U.S. financial markets will be closed Monday in observance of Memorial Day to honor and remember the brave men and women who died serving their country.
For some investors, it will be a much-needed reprieve, with stocks struggling to find support in a market battered by fears of an intensifying trade war between two economic titans—the U.S. and China.
Ian Winer, an advisory board member of Drexel Hamilton, believes that the U.S. is severely handicapped in its standoff with China.
“They are an autocracy and we are not. They can tell their people whatever they want. Our pain is felt real time in the press and our data.
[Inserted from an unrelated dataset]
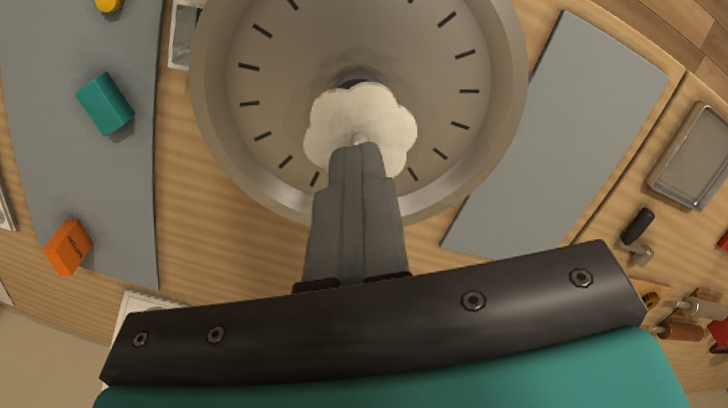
They control the media. We do not. If a farmer over there speaks up, they disappear. If a soybean farmer feels it here, it could swing an election,” he said.
Winer noted that the prolonged fight is already making itself felt on the U.S. economy with “stunningly” weak manufacturing numbers.
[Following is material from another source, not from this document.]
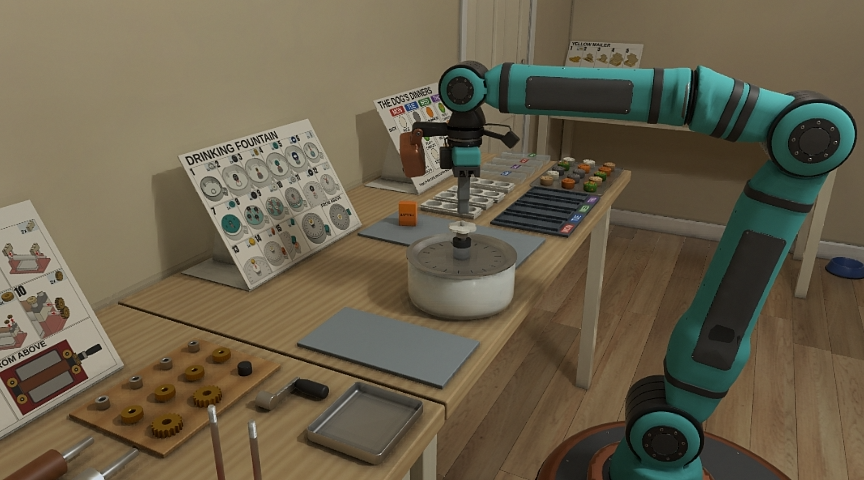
An IHS Markit flash survey of U.S. manufacturers sank to a nine-and-a-half year low of 50.6 in May from 52.6 in April while its survey of service-oriented companies such as banks and retailers tumbled to a 39-month low of 50.8 from 52.7.
The Dow Jones Industrial Average
the S&P 500
and the tech-laden Nasdaq
are all down sharply for the month with the trio of indexes on pace for their first loss in May in seven years.
Regular trading for oil
on the New York Mercantile Exchange and metals
on the Comex will be closed for the holiday. CME Group said it “will not derive or disseminate settlement prices for CME, CBOT, NYMEX or COMEX” on Monday.
The bond traders will get an early start to their long weekend with the market closing an hour early Friday at 2 p.m. Eastern.
Currencies will be one asset not affected by U.S. market closure although trading volume is expected to be light.
Across the pond, markets in the U.K. will shut down for a bank holiday on Monday although other European stock markets will be open for business as usual.